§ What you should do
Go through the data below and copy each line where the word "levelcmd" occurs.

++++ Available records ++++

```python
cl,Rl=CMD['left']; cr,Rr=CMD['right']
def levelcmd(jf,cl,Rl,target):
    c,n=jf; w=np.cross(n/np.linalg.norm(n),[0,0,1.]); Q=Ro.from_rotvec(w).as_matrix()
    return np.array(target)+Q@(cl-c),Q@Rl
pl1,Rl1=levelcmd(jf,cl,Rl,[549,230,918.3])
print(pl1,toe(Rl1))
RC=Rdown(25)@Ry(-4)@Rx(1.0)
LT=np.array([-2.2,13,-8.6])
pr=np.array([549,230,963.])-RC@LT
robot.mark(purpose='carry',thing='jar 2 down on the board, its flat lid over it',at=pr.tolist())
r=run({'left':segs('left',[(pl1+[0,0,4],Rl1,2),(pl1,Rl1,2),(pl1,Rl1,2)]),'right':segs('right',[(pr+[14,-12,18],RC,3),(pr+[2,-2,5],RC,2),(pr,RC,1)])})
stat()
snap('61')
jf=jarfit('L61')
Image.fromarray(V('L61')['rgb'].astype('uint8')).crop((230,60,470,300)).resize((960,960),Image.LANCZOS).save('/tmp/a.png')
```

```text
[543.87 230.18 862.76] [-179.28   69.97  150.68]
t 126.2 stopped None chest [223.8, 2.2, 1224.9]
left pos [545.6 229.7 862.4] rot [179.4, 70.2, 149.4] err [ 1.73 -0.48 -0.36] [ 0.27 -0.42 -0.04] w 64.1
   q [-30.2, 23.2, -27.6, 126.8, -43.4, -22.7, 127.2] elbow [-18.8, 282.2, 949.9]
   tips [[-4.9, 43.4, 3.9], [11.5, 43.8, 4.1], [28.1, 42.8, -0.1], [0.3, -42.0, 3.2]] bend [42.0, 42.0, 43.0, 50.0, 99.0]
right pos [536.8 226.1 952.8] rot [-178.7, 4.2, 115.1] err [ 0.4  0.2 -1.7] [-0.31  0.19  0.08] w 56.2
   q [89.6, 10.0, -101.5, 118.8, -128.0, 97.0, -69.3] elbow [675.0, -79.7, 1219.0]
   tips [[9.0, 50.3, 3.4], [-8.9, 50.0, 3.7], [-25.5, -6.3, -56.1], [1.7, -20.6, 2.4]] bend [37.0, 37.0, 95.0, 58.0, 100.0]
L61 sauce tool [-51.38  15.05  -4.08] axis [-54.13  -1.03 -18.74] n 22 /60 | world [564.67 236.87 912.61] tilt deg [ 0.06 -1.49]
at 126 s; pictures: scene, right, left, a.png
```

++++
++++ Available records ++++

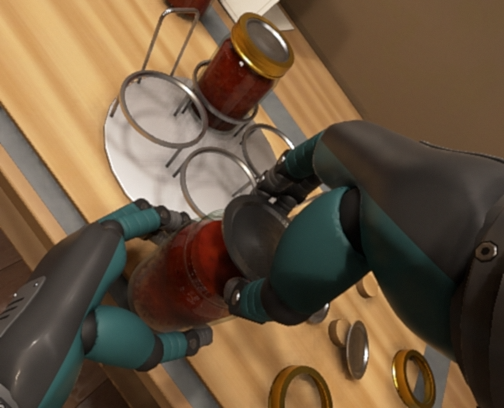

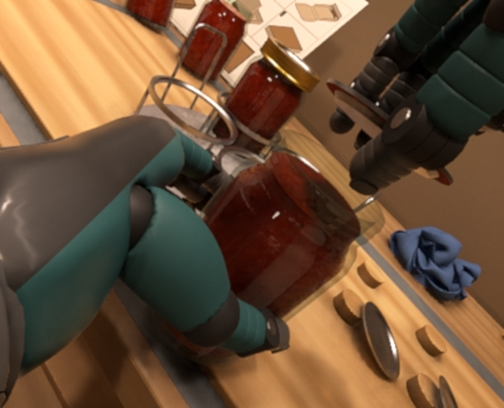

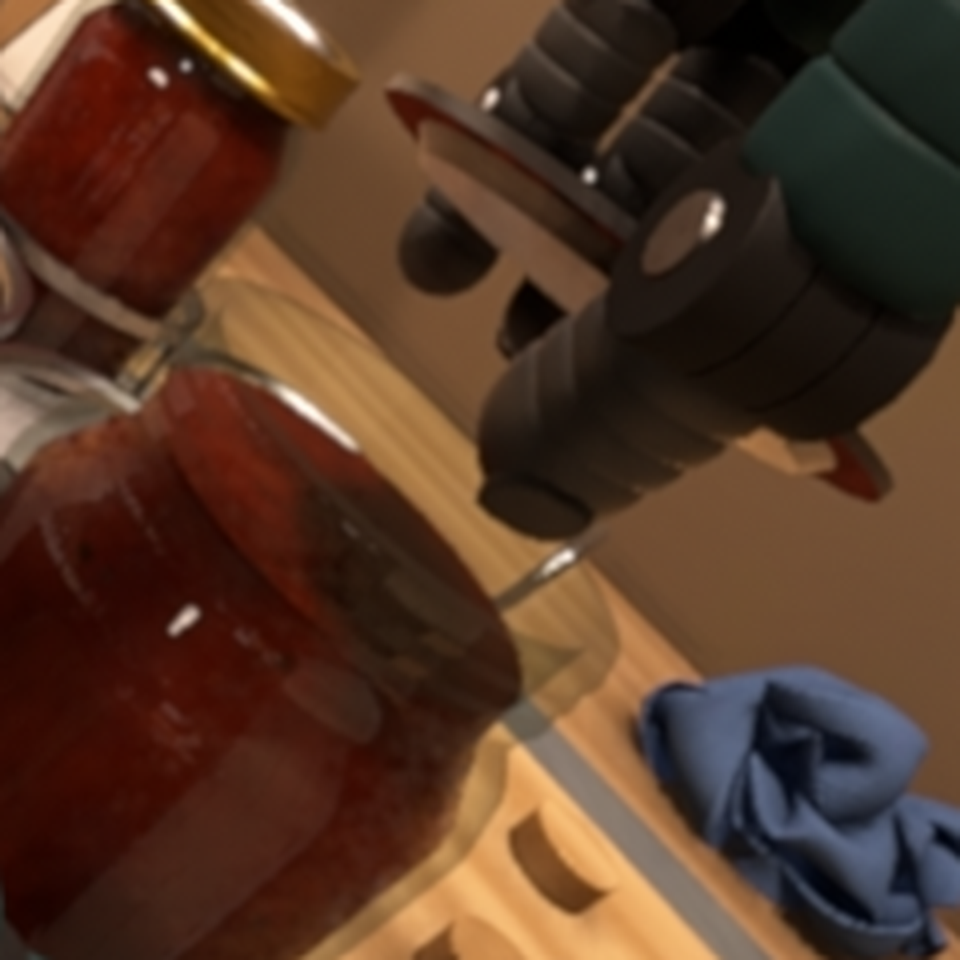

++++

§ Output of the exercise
def levelcmd(jf,cl,Rl,target):
pl1,Rl1=levelcmd(jf,cl,Rl,[549,230,918.3])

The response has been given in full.